AMY GOODMAN: Willie Nelson singing “A Peaceful Solution” in our old studios at DCTV. This is Democracy Now!, democracynow.org, The War and Peace Report. I’m Amy Goodman. We end today with country music legend Willie Nelson, who turns 80 years old today. Last night, he performed a benefit birthday concert in Austin to raise money for the fire department of West, Texas, the town devastated by the fertilizer plant explosion that killed at least 14 people earlier this month. Willie Nelson was born just a few miles away in Abbott, Texas, on this day, April 29th, 1933.

In addition to being one of the most celebrated country musicians, Willie Nelson has been politically active for decades, co-founded Farm Aid, the annual benefit and awareness-raising concert for small farmers; also serves on the advisory board for NORMAL, the National Organization for Reform of Marijuana Laws.

We end today’s show with our interview that we did in 2008 along with co-host Juan González. I began by asking Willie to talk about his upbringing in Texas.

WILLIE NELSON: I was born in Abbott, Texas, a little small town in central Texas, and I was raised by my grandparents. And my parents divorced when I was six months old, and my grandparents raised me. And my granddad was a blacksmith, and so I spent a lot of time in the blacksmith shop, growing up there. And both my grandmother and my granddad were music teachers and singers, and they sang the old-fashioned shape notes, you know, and we’d sing in church: do-re-mi-fa-so-la-ti-do. I had a lot of fun and learned a lot. And I feel like that the education that I received in Abbott, Texas, was as good and as general as one that I could have found anywhere in the world. Everything that I found in the rest of the world, I found in small amounts in Abbott, Texas, so it was really a good training ground.

AMY GOODMAN: You were born what year?

WILLIE NELSON: 1933.

AMY GOODMAN: What’s your birthday?

WILLIE NELSON: April 29.

AMY GOODMAN: April 29th, 1933.

WILLIE NELSON: 1933.

JUAN GONZÁLEZ: I wanted to ask about the time in Texas. Obviously, Texas has always had a large Mexican population and influence, and Tex-Mex music developed in southern parts of the state. Most people are not aware that there’s been quite a bit of intermingling or ties between Tex-Mex and country, in general. Any influence at all during your youth?

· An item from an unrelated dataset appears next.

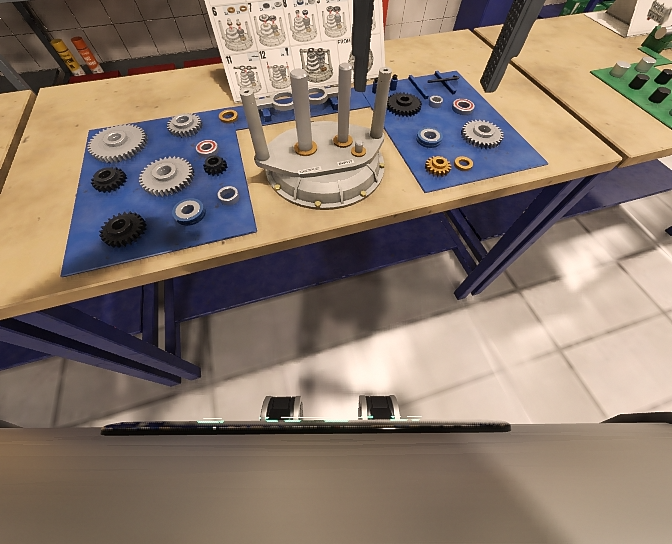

WILLIE NELSON: Yeah. Oh, a lot. In fact, I grew up across the street from, you know, the Villarias, which was a great Mexican family there. In fact, there was three houses right across the street from me. So, day and night, I listened to Mexican music, and I’m sure, you know, my guitar playing, singing, writing, whatever, has a lot of Mexican flavor there, but it comes natural.

AMY GOODMAN: Can you talk about the whole subgenre outlaw country? What does that mean? How did you get into it?

WILLIE NELSON: Well, Waylon, I think, was—had a lot to do with the “outlaw” title, and maybe, me, too, but we were sort of unconventional, I guess, when we went to Nashville, and we had our own ideas of what we wanted to do and the way we wanted our music to sound. I mean, Waylon and I didn’t even know each other at the time, but we both had the same rebellious ideas, that we were stubborn and wanted to play our music the way we wrote it and the way we feel it. And there was elements in Nashville—and not only Nashville, around the world—where whoever put up the money said this is the kind of music we want. So there was always that problem, and there still is. But Waylon and I managed to get it done our own way, and, you know, they put the label “outlaw” on us for doing it. And I wear it as a badge, and I kind of enjoy it.

AMY GOODMAN: Johnny Cash—talk about your relationship with Johnny, his influence and what he meant to you and what he means to music.

WILLIE NELSON: Well, of course, John was one of the original instigators, one of the original outlaws, and he had always done it his way, and he’d always gone against the grain, uphill, whatever. And so, eventually, it was inevitable that we had to get together. So—

AMY GOODMAN: Where did you meet?

WILLIE NELSON: I met him—well, he and Waylon lived together in Nashville for awhile, and Kris was in town, and I was there, so—in Nashville.

AMY GOODMAN: This is Waylon Jennings and Kris Kristofferson.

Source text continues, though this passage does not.